THE PRESIDENT: I think that, by an order of magnitude, what we saw with the tobacco marketing is far greater in its impact on children and in its destructive capacity. And so I don't want to be deterred by focusing on other things when the business at hand is to pass this tobacco legislation. I don't think there's any -- no other thing I could think of compares with what has been done there in terms of the destructive impact on our children and their health.
And also, I would say, based on all these documents which are coming out now and all these lawsuits, the latest one in Minnesota, it appears unambiguous that they were designed to do just what they did, which is to appeal to children.
Q Mr. President, the tobacco companies --
Q Mr. President, how do you expect to get bipartisanship when you bash the Republicans and they bash you with the kind of rhetoric that we've heard here today?
THE PRESIDENT: First of all, I haven't bashed all the Republicans. Senator McCain -- I bragged on the bill that came out of his committee 19-1. I talked -- I called Senator Lott a few days ago and said that I very much wanted to get this bill passed.
What has caused our concern here is this apparent dramatic change in the statements made by Republicans about this. I mean, it wasn't so very long ago when the Speaker said that there's no way in the world that I could ever be for a more progressive tax bill -- tobacco bill than he would be for.

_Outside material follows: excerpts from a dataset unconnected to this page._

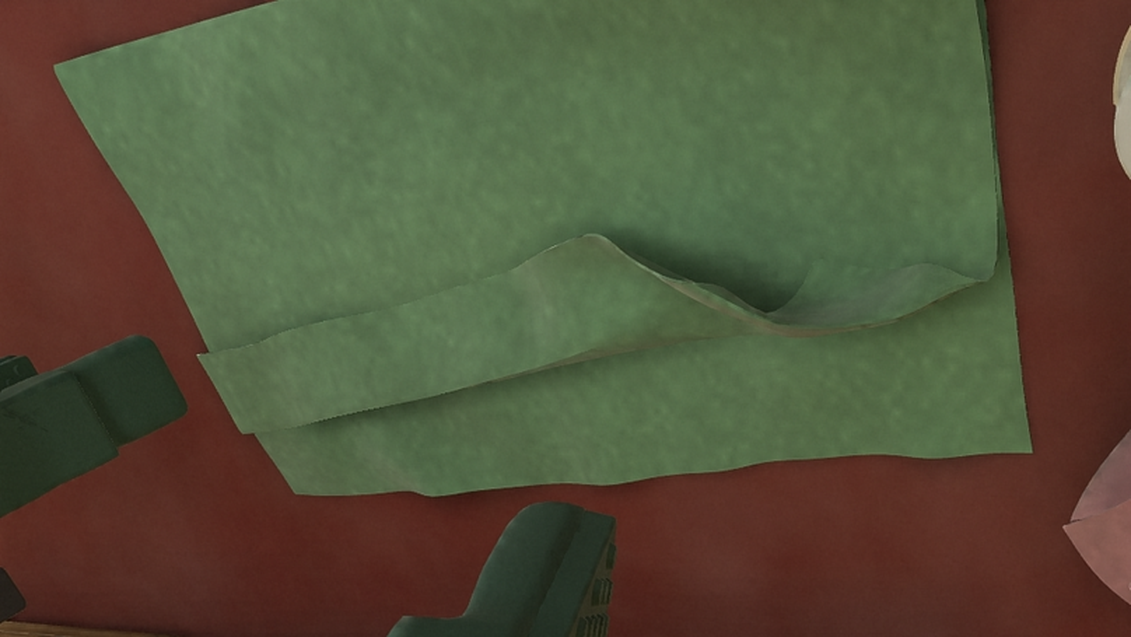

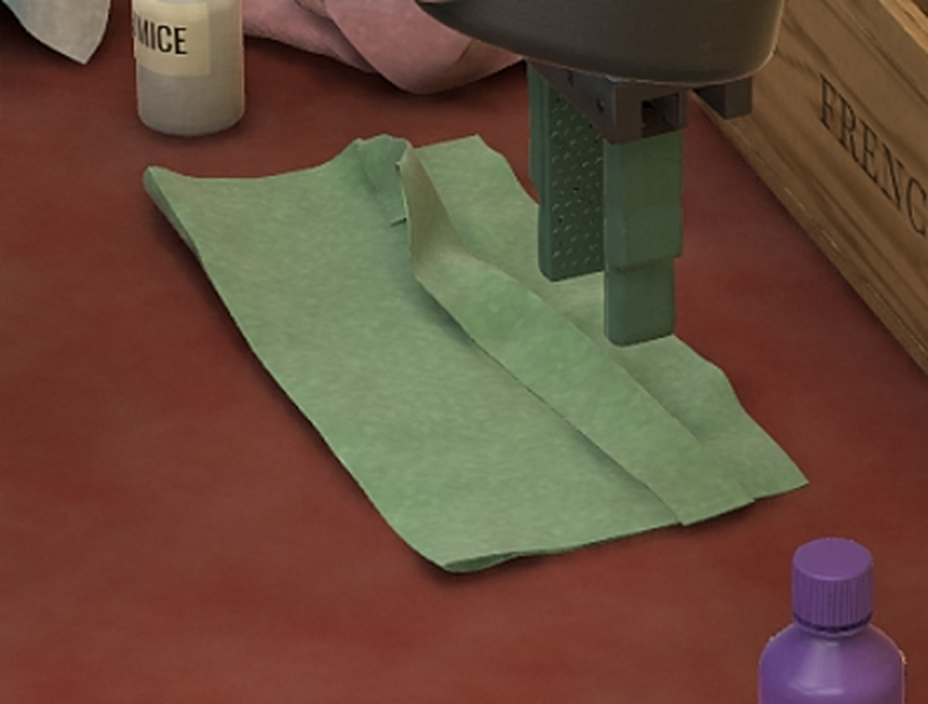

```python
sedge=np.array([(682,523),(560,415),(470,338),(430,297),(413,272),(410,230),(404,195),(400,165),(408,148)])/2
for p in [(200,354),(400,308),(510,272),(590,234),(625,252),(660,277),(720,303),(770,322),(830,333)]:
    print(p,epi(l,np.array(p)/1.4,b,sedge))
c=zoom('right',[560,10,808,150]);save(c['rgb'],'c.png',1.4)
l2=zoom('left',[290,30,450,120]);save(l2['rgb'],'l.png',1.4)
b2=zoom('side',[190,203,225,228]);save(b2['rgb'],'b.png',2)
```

And I, frankly, loved hearing that. I don't mind sharing the credit for this. I don't want this to be a partisan thing, I want this to be an American thing.
Let's look what had happened here. All of us have been talking about trying to get bipartisan agreement on this; the tobacco industry says they don't like the McCain bill and they refuse to negotiate any further and they're fighting for their life and this is war. And all of a sudden we get different public statements coming out of people in important positions in the Republican Party.

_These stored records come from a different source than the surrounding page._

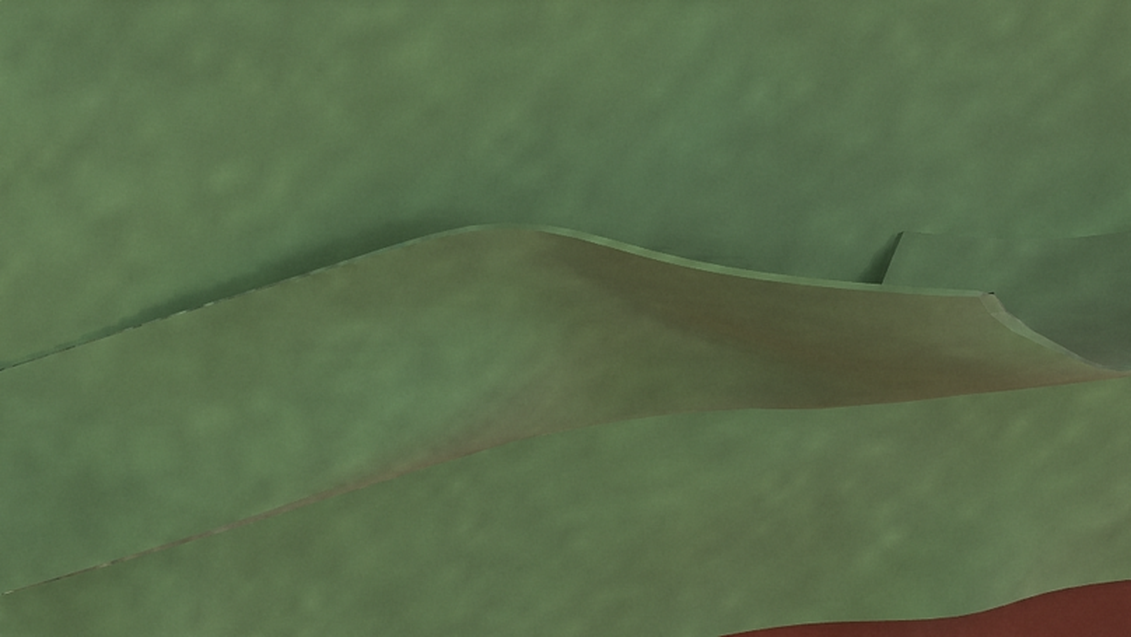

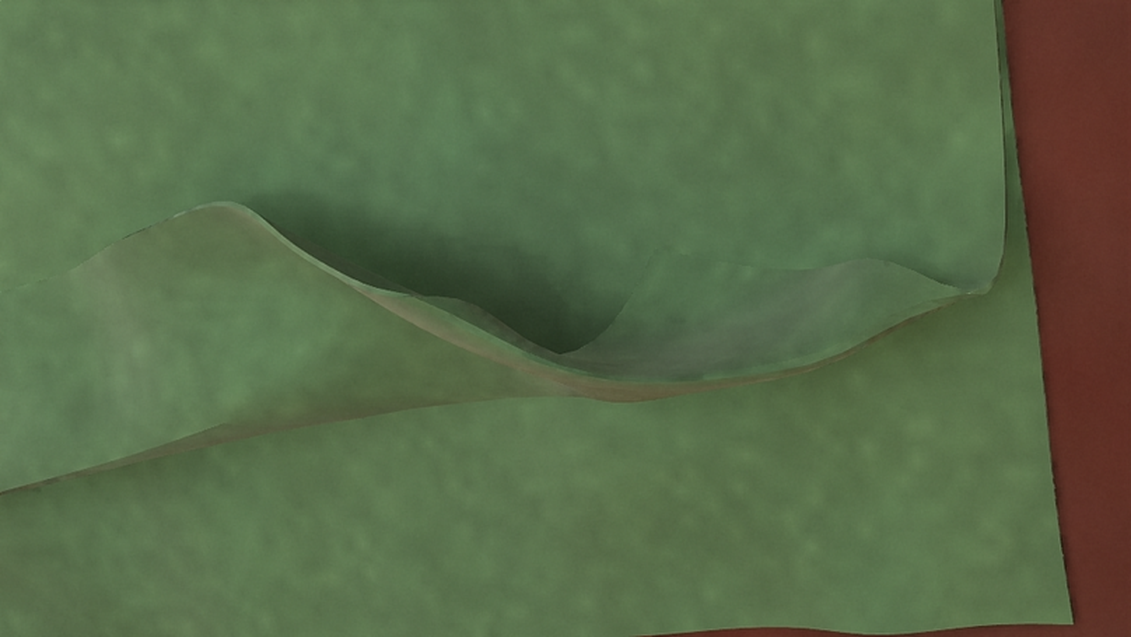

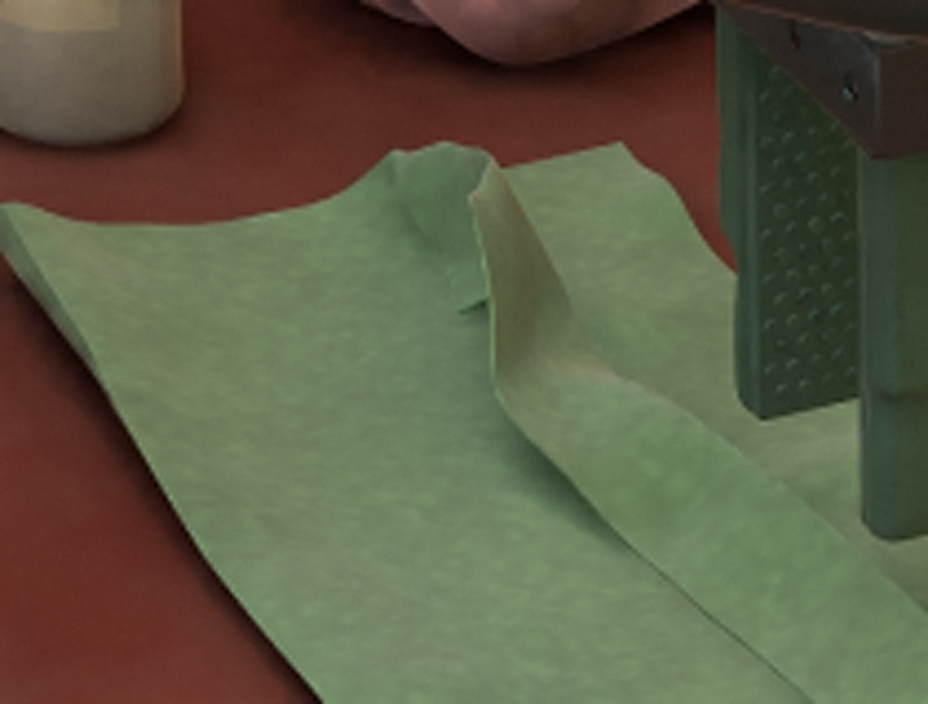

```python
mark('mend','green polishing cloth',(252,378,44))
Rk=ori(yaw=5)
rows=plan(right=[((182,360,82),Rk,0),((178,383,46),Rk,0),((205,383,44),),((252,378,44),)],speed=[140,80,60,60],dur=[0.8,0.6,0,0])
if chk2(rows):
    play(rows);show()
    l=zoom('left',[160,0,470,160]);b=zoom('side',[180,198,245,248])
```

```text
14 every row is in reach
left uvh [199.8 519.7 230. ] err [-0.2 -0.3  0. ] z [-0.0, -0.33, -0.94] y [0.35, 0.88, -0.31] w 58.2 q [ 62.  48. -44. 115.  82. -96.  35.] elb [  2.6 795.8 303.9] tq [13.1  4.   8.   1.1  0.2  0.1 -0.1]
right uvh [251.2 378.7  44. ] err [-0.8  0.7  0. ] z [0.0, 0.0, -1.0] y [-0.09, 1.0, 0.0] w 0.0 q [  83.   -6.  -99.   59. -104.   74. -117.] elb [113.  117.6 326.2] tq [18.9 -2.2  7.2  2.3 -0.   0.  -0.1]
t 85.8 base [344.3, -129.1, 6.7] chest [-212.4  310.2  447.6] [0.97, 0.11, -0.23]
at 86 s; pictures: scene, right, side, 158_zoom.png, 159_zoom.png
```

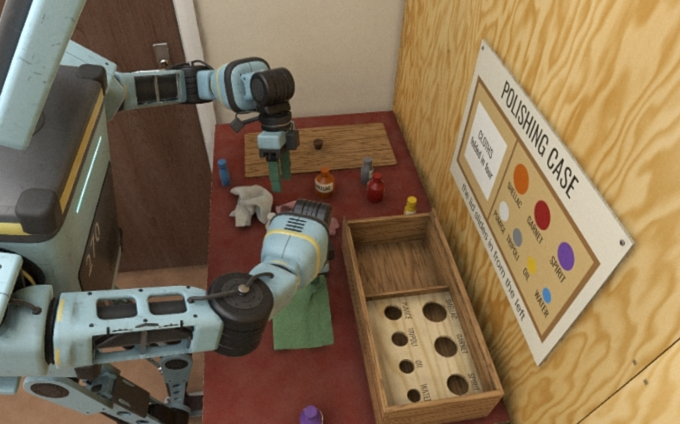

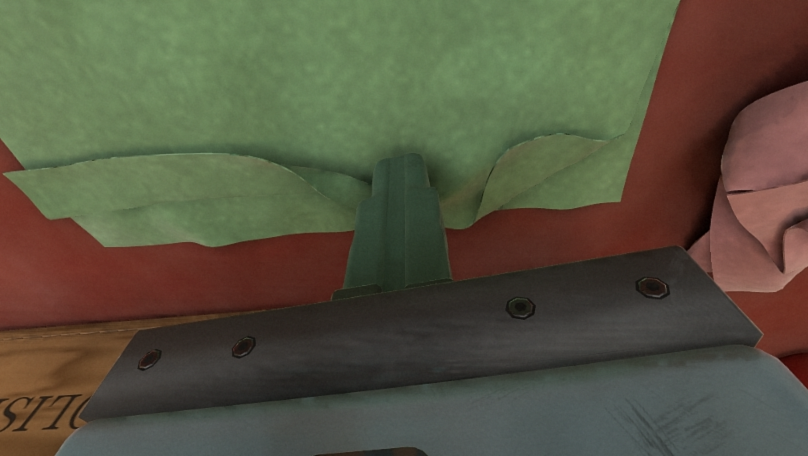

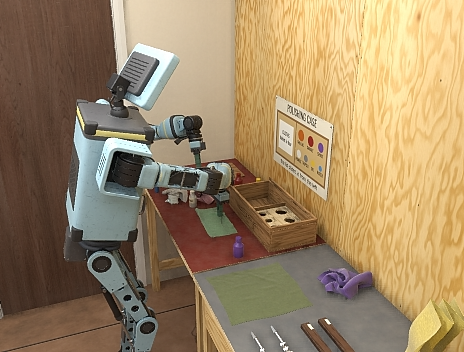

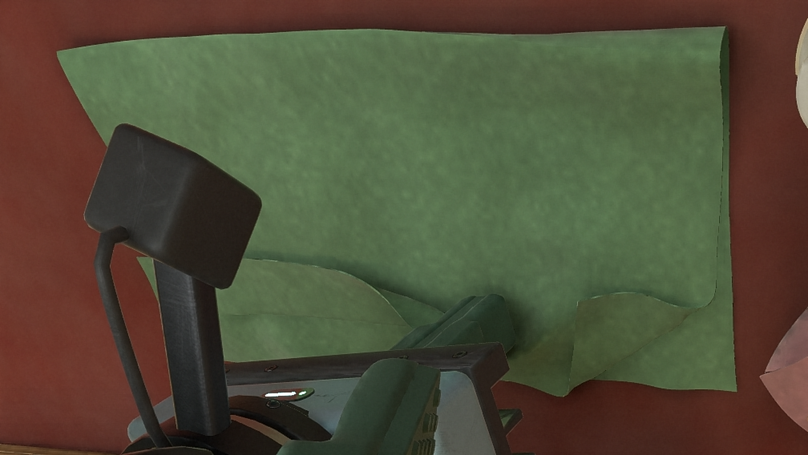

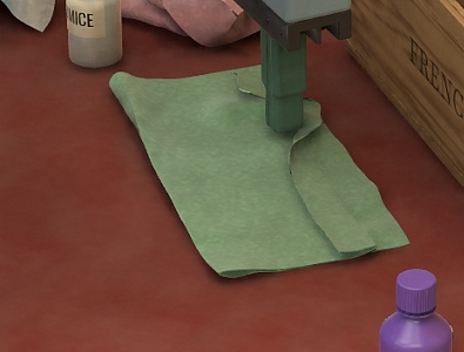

I still believe and hope that there will be enough Republicans to make a genuinely bipartisan effort to pass sensible, sound, strong legislation. And that is my commitment. That is all of our commitments. We are responding to events as they have unfolded.
But I would remind you that what sparked all this was the bipartisan action of the Senate committee. That is what I have lauded and that is what I want.
Q Mr. President, Speaker Gingrich yesterday said you sent the wrong signal to children by smoking a cigar when you're celebrating. How would you respond?
THE PRESIDENT: Well, first of all, I think the only time I've done that since I was President was when we got that young man out of Bosnia. And I think he's probably right about that. I think he's probably right about that. But let me say, I do not -- I think to contend that that isolated event has a bigger impact on children than these millions of dollars of deliberately calculated ads -- billions -- is just a way of avoiding taking responsibility for doing the right thing. Now, secondly -- you know, he made another point with which I agree, which is that there is too much -- there are too many young actors and actresses in alluring movies in Hollywood making smoking look alluring again. But we've been talking about that for two or three years. The Vice President I think has already had two meetings with people in Hollywood; I have voiced the concern publicly and privately. I agree with that.
But these things get said in the context in which he said it, it was like to let them off the hook for taking responsibility for passing tobacco legislation and making cigarettes both more expensive for kids to buy and then using the money to deal with the health care consequences and to fund an anti-smoking advertising campaign that they know would be effective.
And I'll tell you one -- I'll bet you anything that in addition to their previously effective advertising campaigns, we'll be treated to another big ad campaign from the tobacco industries surrounding this before you know it. So you can say all these things, but none of us should ever be guilty of that. We can point the finger at others, but no amount of finger-pointing at others, by the President or anyone else, will ever absolve us of our own responsibility to push the public interest. And that's what I'm trying to do.